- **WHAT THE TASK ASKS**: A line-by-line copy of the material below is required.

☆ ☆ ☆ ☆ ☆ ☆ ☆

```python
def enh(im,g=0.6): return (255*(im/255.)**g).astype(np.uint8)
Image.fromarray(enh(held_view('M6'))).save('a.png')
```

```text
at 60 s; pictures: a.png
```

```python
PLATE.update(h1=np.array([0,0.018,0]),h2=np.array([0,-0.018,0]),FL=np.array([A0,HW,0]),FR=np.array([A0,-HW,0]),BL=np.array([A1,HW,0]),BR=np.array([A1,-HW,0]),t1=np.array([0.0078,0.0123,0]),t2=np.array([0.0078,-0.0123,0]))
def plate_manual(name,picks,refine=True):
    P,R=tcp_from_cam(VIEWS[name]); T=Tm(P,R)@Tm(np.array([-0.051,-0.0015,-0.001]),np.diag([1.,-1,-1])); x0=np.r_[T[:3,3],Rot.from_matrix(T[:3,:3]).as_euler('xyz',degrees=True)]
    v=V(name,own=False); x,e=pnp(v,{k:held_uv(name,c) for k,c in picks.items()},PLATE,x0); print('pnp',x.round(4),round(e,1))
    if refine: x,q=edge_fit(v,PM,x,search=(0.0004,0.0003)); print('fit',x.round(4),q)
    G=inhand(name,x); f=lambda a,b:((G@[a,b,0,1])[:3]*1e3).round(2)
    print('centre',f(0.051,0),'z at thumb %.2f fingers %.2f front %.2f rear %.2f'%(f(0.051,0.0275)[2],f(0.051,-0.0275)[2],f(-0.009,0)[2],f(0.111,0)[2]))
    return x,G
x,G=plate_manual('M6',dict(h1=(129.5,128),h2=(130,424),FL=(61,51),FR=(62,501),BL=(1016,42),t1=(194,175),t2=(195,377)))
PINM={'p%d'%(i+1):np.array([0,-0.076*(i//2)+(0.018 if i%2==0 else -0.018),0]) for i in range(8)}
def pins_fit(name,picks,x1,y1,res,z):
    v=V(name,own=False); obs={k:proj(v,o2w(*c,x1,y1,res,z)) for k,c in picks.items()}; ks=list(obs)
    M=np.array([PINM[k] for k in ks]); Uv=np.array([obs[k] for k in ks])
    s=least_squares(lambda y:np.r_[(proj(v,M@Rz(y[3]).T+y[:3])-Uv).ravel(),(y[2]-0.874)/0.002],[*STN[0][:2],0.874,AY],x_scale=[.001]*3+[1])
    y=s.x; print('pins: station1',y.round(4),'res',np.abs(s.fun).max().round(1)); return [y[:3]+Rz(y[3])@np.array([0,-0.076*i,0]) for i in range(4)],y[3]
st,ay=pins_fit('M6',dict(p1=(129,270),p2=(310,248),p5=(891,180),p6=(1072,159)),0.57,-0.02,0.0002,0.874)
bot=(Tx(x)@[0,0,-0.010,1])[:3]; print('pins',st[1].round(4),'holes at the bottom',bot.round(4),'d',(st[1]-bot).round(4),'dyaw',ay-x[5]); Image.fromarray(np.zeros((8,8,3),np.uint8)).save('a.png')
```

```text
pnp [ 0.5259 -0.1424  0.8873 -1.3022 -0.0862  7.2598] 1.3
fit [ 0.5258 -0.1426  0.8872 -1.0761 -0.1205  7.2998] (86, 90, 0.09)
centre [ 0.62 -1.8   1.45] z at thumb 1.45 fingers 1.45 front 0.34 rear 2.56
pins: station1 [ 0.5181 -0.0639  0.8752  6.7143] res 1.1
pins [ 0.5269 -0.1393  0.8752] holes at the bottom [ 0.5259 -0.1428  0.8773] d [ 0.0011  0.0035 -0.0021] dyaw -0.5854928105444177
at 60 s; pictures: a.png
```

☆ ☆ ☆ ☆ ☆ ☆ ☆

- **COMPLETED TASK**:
```python
def enh(im,g=0.6): return (255*(im/255.)**g).astype(np.uint8)
Image.fromarray(enh(held_view('M6'))).save('a.png')
```

```text
at 60 s; pictures: a.png
```

```python
PLATE.update(h1=np.array([0,0.018,0]),h2=np.array([0,-0.018,0]),FL=np.array([A0,HW,0]),FR=np.array([A0,-HW,0]),BL=np.array([A1,HW,0]),BR=np.array([A1,-HW,0]),t1=np.array([0.0078,0.0123,0]),t2=np.array([0.0078,-0.0123,0]))
def plate_manual(name,picks,refine=True):
    P,R=tcp_from_cam(VIEWS[name]); T=Tm(P,R)@Tm(np.array([-0.051,-0.0015,-0.001]),np.diag([1.,-1,-1])); x0=np.r_[T[:3,3],Rot.from_matrix(T[:3,:3]).as_euler('xyz',degrees=True)]
    v=V(name,own=False); x,e=pnp(v,{k:held_uv(name,c) for k,c in picks.items()},PLATE,x0); print('pnp',x.round(4),round(e,1))
    if refine: x,q=edge_fit(v,PM,x,search=(0.0004,0.0003)); print('fit',x.round(4),q)
    G=inhand(name,x); f=lambda a,b:((G@[a,b,0,1])[:3]*1e3).round(2)
    print('centre',f(0.051,0),'z at thumb %.2f fingers %.2f front %.2f rear %.2f'%(f(0.051,0.0275)[2],f(0.051,-0.0275)[2],f(-0.009,0)[2],f(0.111,0)[2]))
    return x,G
x,G=plate_manual('M6',dict(h1=(129.5,128),h2=(130,424),FL=(61,51),FR=(62,501),BL=(1016,42),t1=(194,175),t2=(195,377)))
PINM={'p%d'%(i+1):np.array([0,-0.076*(i//2)+(0.018 if i%2==0 else -0.018),0]) for i in range(8)}
def pins_fit(name,picks,x1,y1,res,z):
    v=V(name,own=False); obs={k:proj(v,o2w(*c,x1,y1,res,z)) for k,c in picks.items()}; ks=list(obs)
    M=np.array([PINM[k] for k in ks]); Uv=np.array([obs[k] for k in ks])
    s=least_squares(lambda y:np.r_[(proj(v,M@Rz(y[3]).T+y[:3])-Uv).ravel(),(y[2]-0.874)/0.002],[*STN[0][:2],0.874,AY],x_scale=[.001]*3+[1])
    y=s.x; print('pins: station1',y.round(4),'res',np.abs(s.fun).max().round(1)); return [y[:3]+Rz(y[3])@np.array([0,-0.076*i,0]) for i in range(4)],y[3]
st,ay=pins_fit('M6',dict(p1=(129,270),p2=(310,248),p5=(891,180),p6=(1072,159)),0.57,-0.02,0.0002,0.874)
bot=(Tx(x)@[0,0,-0.010,1])[:3]; print('pins',st[1].round(4),'holes at the bottom',bot.round(4),'d',(st[1]-bot).round(4),'dyaw',ay-x[5]); Image.fromarray(np.zeros((8,8,3),np.uint8)).save('a.png')
```

```text
pnp [ 0.5259 -0.1424  0.8873 -1.3022 -0.0862  7.2598] 1.3
fit [ 0.5258 -0.1426  0.8872 -1.0761 -0.1205  7.2998] (86, 90, 0.09)
centre [ 0.62 -1.8   1.45] z at thumb 1.45 fingers 1.45 front 0.34 rear 2.56
pins: station1 [ 0.5181 -0.0639  0.8752  6.7143] res 1.1
pins [ 0.5269 -0.1393  0.8752] holes at the bottom [ 0.5259 -0.1428  0.8773] d [ 0.0011  0.0035 -0.0021] dyaw -0.5854928105444177
at 60 s; pictures: a.png
```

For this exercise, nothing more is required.